The mindfulness retreat was a place to practice all the things I’ve been studying in Cognitive and Dialectical Behavioral Therapies for six months. With most of the day spent in silence, the focus turned naturally inward. I found myself utterly depleted after Dharma talks, crying uncontrollably after meditation, enraged by a benign comment. Could I really be carrying all that unclaimed emotion around with me? Yes. In fact, I have been moving in the world, unconsciously acting on a lifetime of unacknowledged feelings, sensations and urges. When feelings are not taken care of properly, they act out on our physical and mental bodies. They will be heard. They will kick, scratch, ache and strain to be seen. By opening the door and committing to my whole self, experienced in the full breadth of my existence on earth, I have felt more than I ever imagined. Part of my work was also attending to my needs: To cry and be held; To laugh and share joy; To risk shame; To open and be rejected; To stand firm in my own convictions. I had no idea of the degree of capaciousness in me, that I could feel so much and not explode, and I found myself alive like a newborn star, delicate, bright, precious.
This process is not surprising to me, since as the years pass, I’m more inclined to look for and invent the path of least resistance. That is not to say that I’m afraid of conflict and confrontation, for I’m learning to deal with both, as they arise, with skillfulness and tact though it is not and has not been easy, and they will doubtless continue to instruct and inform me as firm and loving teachers. Still I look within and without for solutions to the habitual patterns, some destructive, some not, that have kept me from growing spiritually and emotionally, and these are surely the treasure troves of my own renewal.
Even before leaving home for the retreat, some calcified, implacable obstinacy in me had already begun to give way.
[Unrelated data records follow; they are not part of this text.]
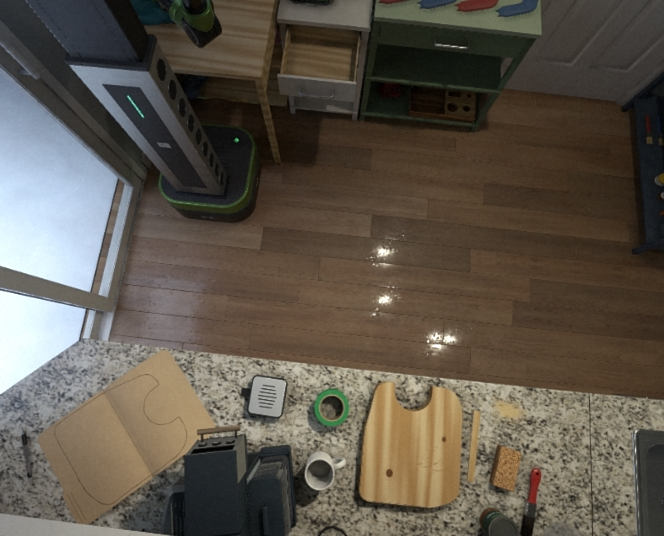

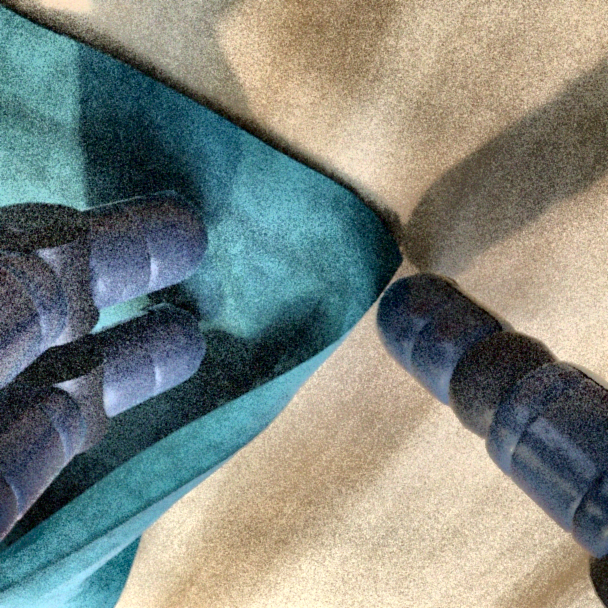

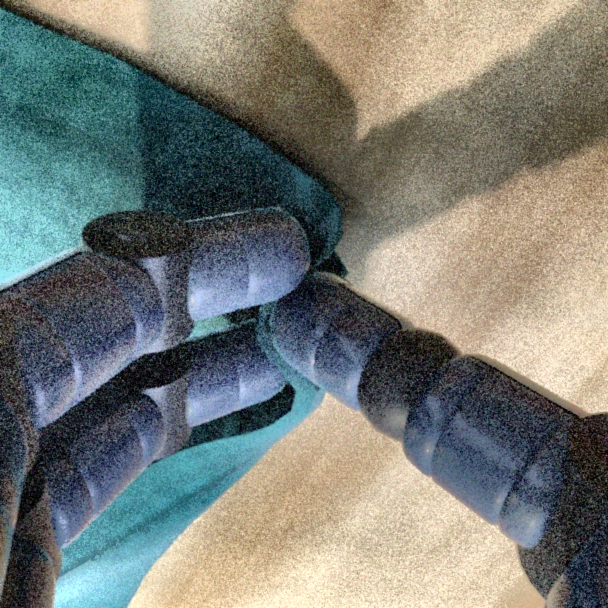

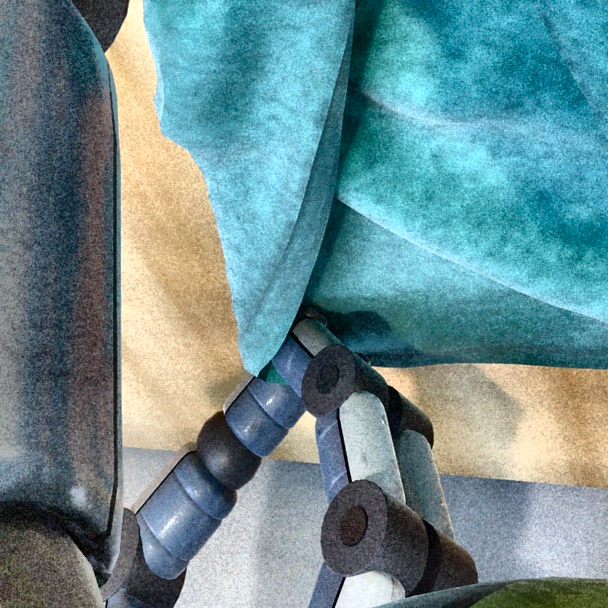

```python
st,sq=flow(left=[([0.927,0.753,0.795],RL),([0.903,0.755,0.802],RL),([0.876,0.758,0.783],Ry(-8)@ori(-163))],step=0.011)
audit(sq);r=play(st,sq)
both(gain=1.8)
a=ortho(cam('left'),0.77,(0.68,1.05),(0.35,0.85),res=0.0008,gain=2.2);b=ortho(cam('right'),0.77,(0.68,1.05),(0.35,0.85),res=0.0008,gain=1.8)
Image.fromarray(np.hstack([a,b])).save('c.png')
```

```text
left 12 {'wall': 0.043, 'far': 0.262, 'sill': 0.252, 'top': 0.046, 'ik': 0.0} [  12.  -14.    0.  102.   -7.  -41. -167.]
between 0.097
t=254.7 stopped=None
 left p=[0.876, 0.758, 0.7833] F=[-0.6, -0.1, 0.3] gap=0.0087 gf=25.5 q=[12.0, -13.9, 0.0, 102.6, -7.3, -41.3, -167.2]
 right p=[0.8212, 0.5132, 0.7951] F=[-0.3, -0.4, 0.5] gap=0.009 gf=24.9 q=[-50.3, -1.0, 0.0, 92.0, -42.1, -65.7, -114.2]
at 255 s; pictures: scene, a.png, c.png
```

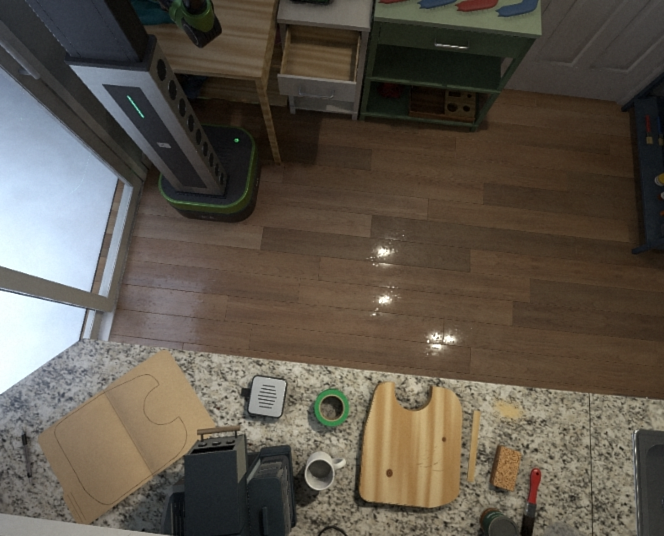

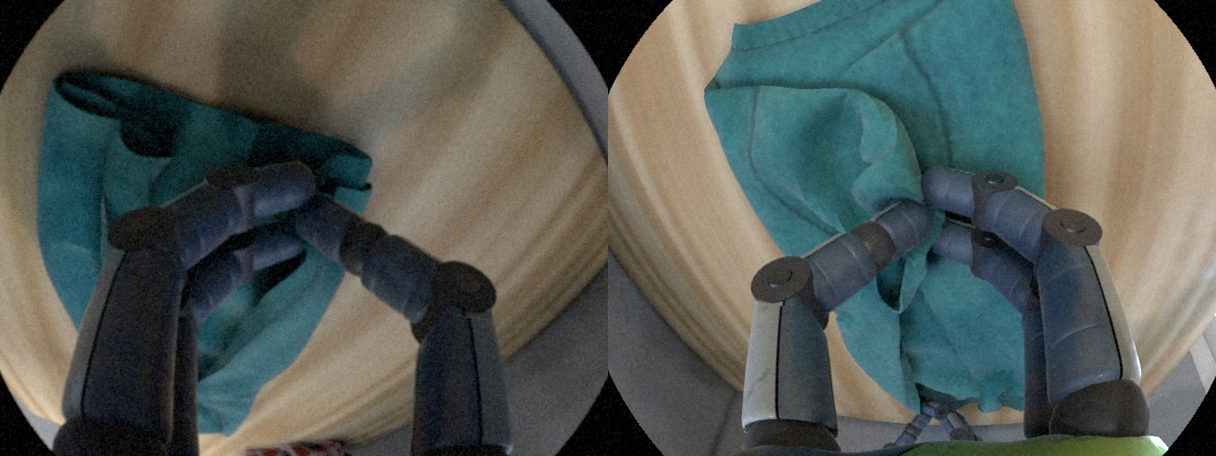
Perhaps tired of the hunting, I had asked Hal to construct some cages from chicken wire we had in the garage. I had the idea to bury the cages to protect the dahlia bulbs and the broccoli roots in the garden, favorites of the gophers, who seemed to have voracious appetites and greedy spirits for my own favorites. As I returned home to my full self, the container of violence in me seemed to crack open, if only a hairline. I saw the chicken wire as protecting the gophers from me, from my need to control and contain the order of the universe represented as my garden, according to my plans. The chicken wire, then, has become the symbol for my own countermovement away from fighting toward boundaries that allow and invite. After all, what is an organic garden for if the gophers cannot roam there as well? Why has so much hate and violence been activated in me and directed to a creature whose own natural habitat I have cultivated with rare and delicious delicacies?
Through meditation and the observation of the land and my own habitual reactions, my own vigilance and anger have subsided, and I have begun to see fewer signs of the gophers’ presence though they’re clearly still in residence. The furious hiding, tunneling and unearthing seemed to have quelled into a gentle, beneficial tilling of earth and dirt. With less resistance, I have found that our gophers have eased up on their devouring, ravishing hunger and have become the tunneling resident foragers they’re meant to be. Could this all be my imagination? I don’t think so. I hope not. Hal now puts in shallower cages as we consider the needs of vegetable roots. There’s enough here, a whispering says.
I’ve stopped worrying that the dahlias will be eaten or that the blueberry bushes will disappear one morning. This is life, the very reason I garden, to witness the cycles of life up close, participating in the dance of seasons with the Beloved.